她曾经最担心过的,不就是曹棠会因着骤然失母,身边的人又变动太大,而变得尖锐刻薄吗?
“看起来,自家这位三舅父,怕才是最睿智的那一个吧?”崔婉清不禁这样想着,“他大概也想到那件事儿,对棠表妹会导致的影响。”
“这位做父亲的,亲眼看到了女儿的叛逆期提前到来,所以才会借着修表哥来南边游学,立下决断,带着女儿和儿子,一起离开那个让人痛心的地方。”
想一想,自家三舅父对儿女无微不至的关心,再看一看他对儿女用实际行动,表达出来的父爱如山。
将负责任的曹沐,和崔永忠这个不让人省心的,拉在一起做一个对比,一股子深深的无力感,从崔婉清的心底涌起,直至蔓延到她的四肢五骸中去。
崔永忠这个为人父亲的,打从她重生到现在,正常的状态,绝乎比不正常的状态,要多的多。
崔婉清有时候甚至会猜想。“是不是因为我从中插手,继而避免了崔家的那场大祸,改变了祖母和大伯父的思想。”
“使得崔家选择了另外一条路来走,也算是变相的搭救了大伯父和父亲的性命,凡此种种,皆算是逆天而为了。”
“所以老天爷对此觉得不满意,便又重新对崔家施展了另一轮的考验。”
“比如说自家父亲的神神叨叨。又比如藏在自己原来皮囊中的。那抹外来的未知灵魂?”
崔婉清用手撑着头,眼神虚放着兀自出神,鬓边垂下的珠子。随着马车的摆动,摇摇晃晃的来回摇动着。

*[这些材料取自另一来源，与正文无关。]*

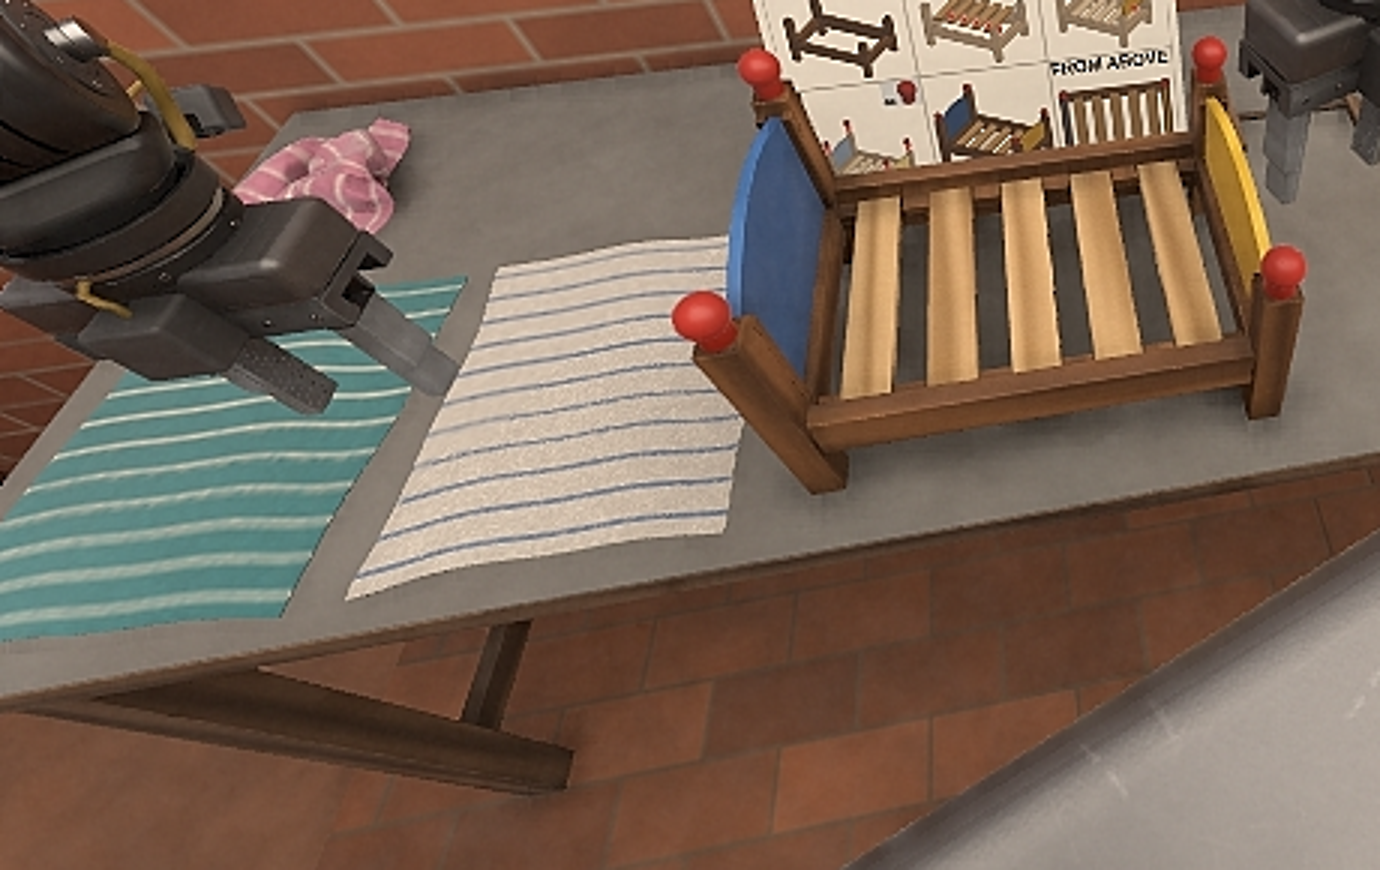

不管是那跳跃的姿态,还是那好听的碰撞声,都要比自己的主人。显得有活力的多。
齐玄辉带着一众键仆,侍卫。走在车队的前方,他们全都骑着清一水的高头大马,只不过齐玄辉的人,都是统一的银镶碧玺马鞍。
而黄春国这些临时调过来的侍卫。马匹都是自带的,马鞍也都是自配的,因着各家的贫富不同。所以马鞍也是各有各样。
打眼看过去,就以沈超的最为华丽晃眼。五彩斑斓的各色宝石,镶嵌在金灿灿的黄金中。
被太阳光一照,简直是耀眼生花,刺的人无法逼视。
而丁亭飞的马鞍,则要比黄春国的还要差些,黄春国的,好歹还是素银镶黑曜石的,看着做工精湛,刻花讲究,黑白的配色又彰显稳重,倒是不敢因着是银的,便小瞧了它。
而丁亭飞的,就是铜鎏银的马鞍,镶嵌着不大的石榴石,马鞍的做工不是很好,石榴石的成色更是堪忧。
齐玄辉一眼扫过去,不由微微的蹙了蹙眉头,这还是第一次看到丁亭飞的马呢,真没想到,这马和主人家是一样的寒酸。
他心里不禁有点对丁亭飞,有了些别的看法,大靖朝以武立国,爱马乃是大靖朝男人的本能。
如果说女人们比的是头面首饰,那么男人就最爱在马鞍,马具,马鞭子上较劲了。
对于是门面一样的存在,丁亭飞却是这般的不在意,你好歹也是四品大员家的孩子,就算是个庶子,再不受宠。
你也还担当着近卫营的差事,说句不好听的,这算是大靖朝所有军队里,俸禄最高,贴补最多,活儿最轻松的所在了。
你丁亭飞买不起沈超那样扎眼的,还买不起黄春国那样的吗?
和一般人看问题的角度不同,齐玄辉并不会一看到丁亭飞如此寒酸,就会把一切都怪罪到他的父母头上。
一个男人,不管你多大年纪,一旦有了自己的差事,开始赚银子,也就意味着你可以顶门立户了。
丁亭飞眼下的情形,无非两种情况,第一种,是真的被家中父母苛待,连他的俸禄都要夺了去用。
另一种,就是丁亭飞故意这样刻意为之,为的正是让人看到了,好去说他父母的不慈。
齐玄辉当初会挑中丁亭飞,是因为前世里,丁亭飞有一次随王护家,在秋狩的时候,手撕猛虎,救下了惠萱公主。
被文华帝当场赞为大力神,封为三品虎威将军,后来更是被惠萱公主招为驸马,从一个不受宠的庶子,摇身一变,成了皇亲国戚。
这才在齐玄辉的心里,留了个底子。
说白了,他现在需要的,就是丁亭飞的一身神力,可现在这孩子看起来,并不像表面上那么老实。
齐玄辉心里不禁隐隐存了点心思,觉得这次再给九哥写家书,也是得给黄平捎封信去,让他看看丁家到底是个怎样的情形了。
不知根知底,不表里如一,这用起来,也是有点操心啊。
暂且先略过丁亭飞的马儿不提,单看围绕车队四周的轩昂马队,看起来还是很有点气势的。
这些威武矫健的马儿,都是齐玄辉不怕花钱,费巨资从京城用船,一路跟着运过来江南的。